YOUR SOLIN GENERATED RECIPE
Flaky Baked Tilapia with Roasted Asparagus
Savor a light yet satisfying dish featuring tender, flaky tilapia baked to perfection with a hint of olive oil and lemon, perfectly paired with roasted asparagus and a side of fluffy quinoa. The flavors come together to create a nutritious, balanced meal that's both refreshing and comforting.
INGREDIENTS
6 ounces Tilapia Fillet
1 cup Asparagus
1/2 cup Cooked Quinoa
2 teaspoons Olive Oil
1 Lemon Wedge
PREPARATION
Preheat your oven to 400°F (200°C).
Place the tilapia fillet on a lightly greased baking sheet. Drizzle 1 teaspoon of olive oil over the fish and squeeze a lemon wedge over it. Season with salt, pepper, and any preferred herbs.
Arrange the asparagus on another baking sheet. Drizzle with the remaining teaspoon of olive oil and season with a pinch of salt and pepper.

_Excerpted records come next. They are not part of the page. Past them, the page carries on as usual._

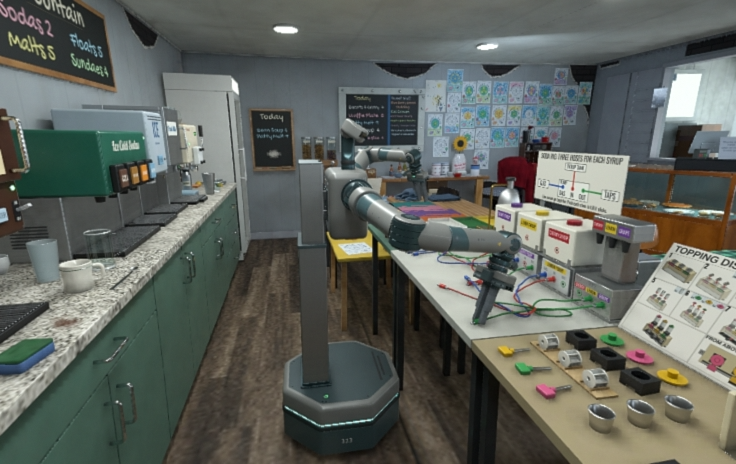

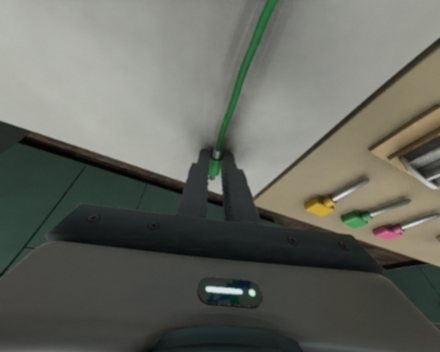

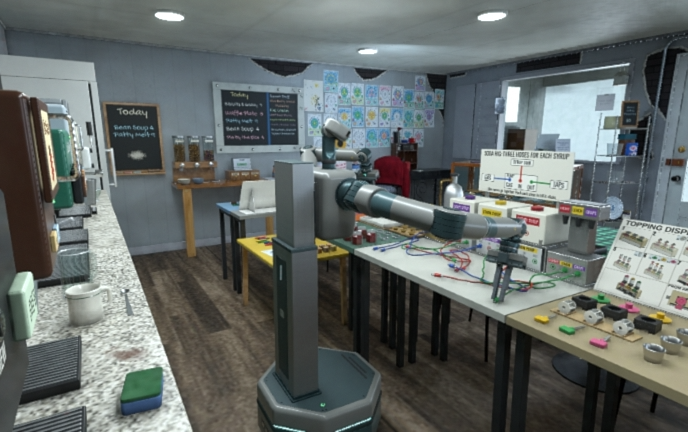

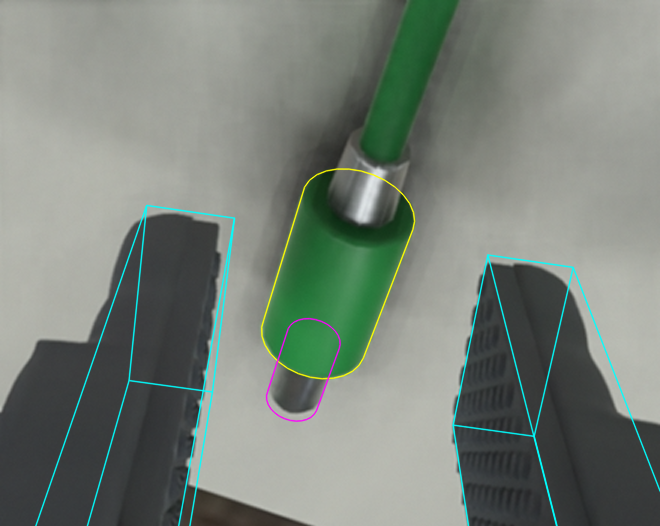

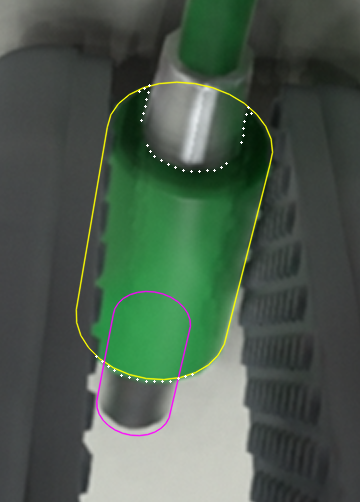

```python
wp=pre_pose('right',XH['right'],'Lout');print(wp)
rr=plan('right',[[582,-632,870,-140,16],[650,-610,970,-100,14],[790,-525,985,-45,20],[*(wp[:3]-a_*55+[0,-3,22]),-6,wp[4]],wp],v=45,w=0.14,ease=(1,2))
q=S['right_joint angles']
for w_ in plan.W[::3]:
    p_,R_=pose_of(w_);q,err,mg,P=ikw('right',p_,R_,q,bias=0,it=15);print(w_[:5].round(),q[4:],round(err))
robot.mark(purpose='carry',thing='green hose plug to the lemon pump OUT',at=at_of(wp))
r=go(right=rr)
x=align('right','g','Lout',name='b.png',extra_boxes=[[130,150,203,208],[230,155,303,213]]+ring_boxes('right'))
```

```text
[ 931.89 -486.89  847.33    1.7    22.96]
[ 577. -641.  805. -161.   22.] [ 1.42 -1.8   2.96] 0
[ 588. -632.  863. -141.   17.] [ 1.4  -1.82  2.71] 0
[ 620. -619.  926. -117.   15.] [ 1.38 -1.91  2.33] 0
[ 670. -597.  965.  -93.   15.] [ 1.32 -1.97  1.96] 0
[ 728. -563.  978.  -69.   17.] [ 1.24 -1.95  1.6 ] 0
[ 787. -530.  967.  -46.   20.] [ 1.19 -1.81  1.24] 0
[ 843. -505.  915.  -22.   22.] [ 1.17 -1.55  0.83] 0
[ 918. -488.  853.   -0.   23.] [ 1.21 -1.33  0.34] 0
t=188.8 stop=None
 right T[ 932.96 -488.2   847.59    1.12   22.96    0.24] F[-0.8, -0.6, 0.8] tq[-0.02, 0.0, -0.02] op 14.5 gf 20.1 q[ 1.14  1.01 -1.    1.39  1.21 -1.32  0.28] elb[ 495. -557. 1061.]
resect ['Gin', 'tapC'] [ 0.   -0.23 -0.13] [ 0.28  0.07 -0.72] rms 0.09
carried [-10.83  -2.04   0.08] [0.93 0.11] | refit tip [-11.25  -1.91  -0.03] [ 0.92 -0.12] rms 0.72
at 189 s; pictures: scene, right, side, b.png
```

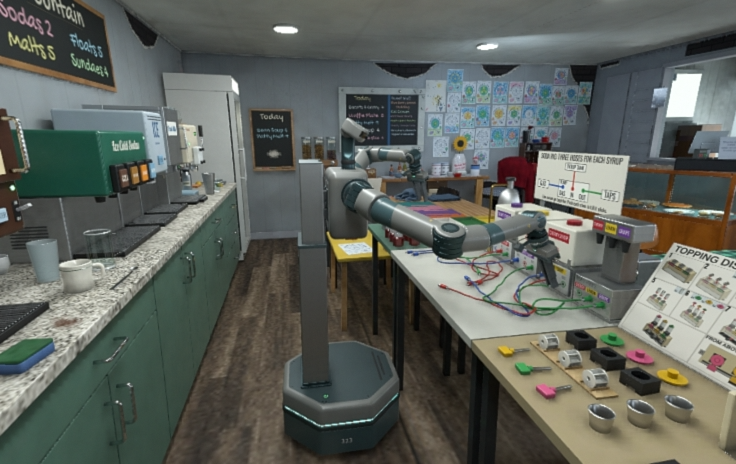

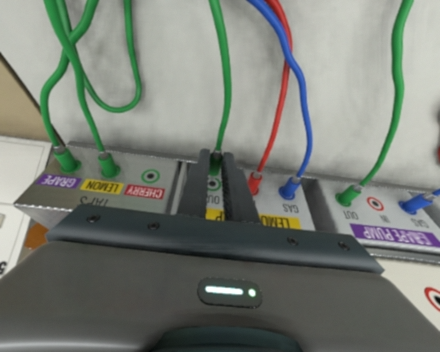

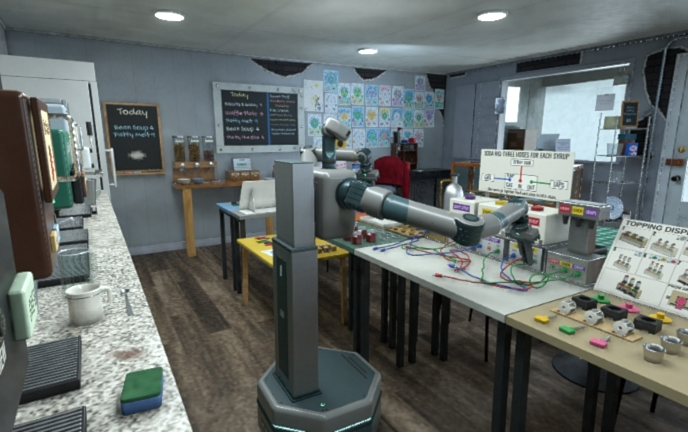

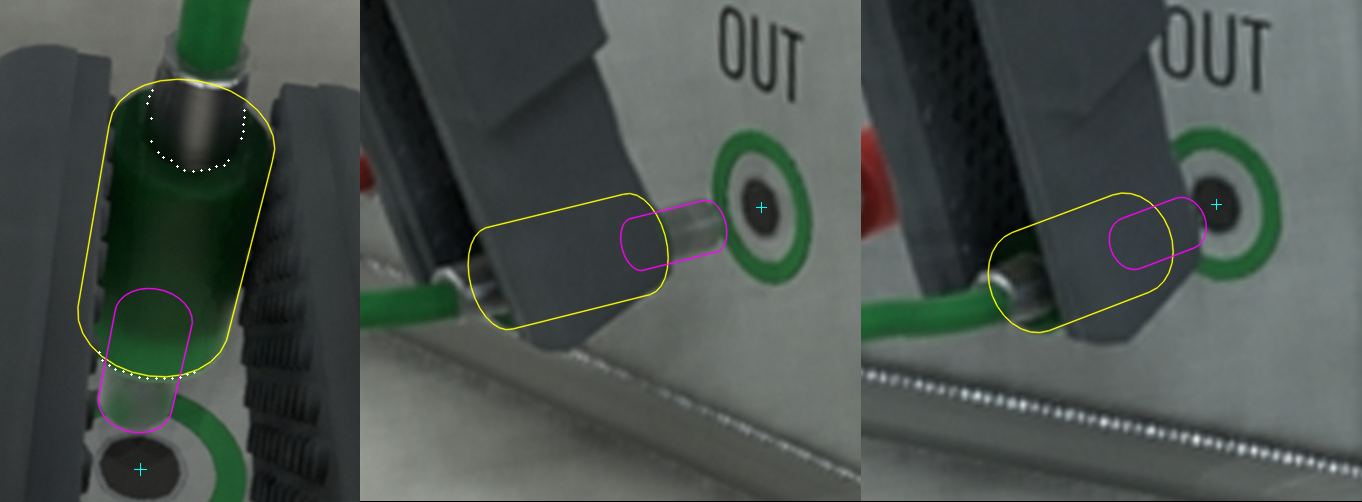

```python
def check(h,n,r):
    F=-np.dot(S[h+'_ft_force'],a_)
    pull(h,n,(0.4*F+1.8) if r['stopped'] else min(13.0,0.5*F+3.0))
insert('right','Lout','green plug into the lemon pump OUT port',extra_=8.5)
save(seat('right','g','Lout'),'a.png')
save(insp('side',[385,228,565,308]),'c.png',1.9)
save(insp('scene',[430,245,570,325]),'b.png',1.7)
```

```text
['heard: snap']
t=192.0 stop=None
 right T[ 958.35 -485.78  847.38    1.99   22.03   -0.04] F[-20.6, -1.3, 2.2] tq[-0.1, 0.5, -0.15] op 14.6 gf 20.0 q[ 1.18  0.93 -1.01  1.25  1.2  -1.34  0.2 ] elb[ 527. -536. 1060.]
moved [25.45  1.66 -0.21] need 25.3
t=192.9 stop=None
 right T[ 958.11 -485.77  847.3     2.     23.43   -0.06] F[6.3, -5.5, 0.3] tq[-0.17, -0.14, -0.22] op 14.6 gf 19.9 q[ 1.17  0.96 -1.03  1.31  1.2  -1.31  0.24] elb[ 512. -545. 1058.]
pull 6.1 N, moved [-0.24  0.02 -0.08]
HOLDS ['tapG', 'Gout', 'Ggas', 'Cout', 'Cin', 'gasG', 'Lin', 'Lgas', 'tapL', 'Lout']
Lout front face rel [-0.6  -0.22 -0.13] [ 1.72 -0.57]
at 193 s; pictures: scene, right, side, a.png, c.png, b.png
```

Place both baking sheets in the oven. Roast the asparagus for about 10-12 minutes until they are tender and slightly crisp. Bake the tilapia for 12-15 minutes until the fish flakes easily with a fork.
While the fish and asparagus are cooking, prepare the quinoa if not already done. Reheat or fluff the pre-cooked quinoa.
Plate the baked tilapia alongside a serving of roasted asparagus and a scoop of quinoa. Optionally, garnish with additional lemon wedges and fresh herbs for an extra burst of flavor.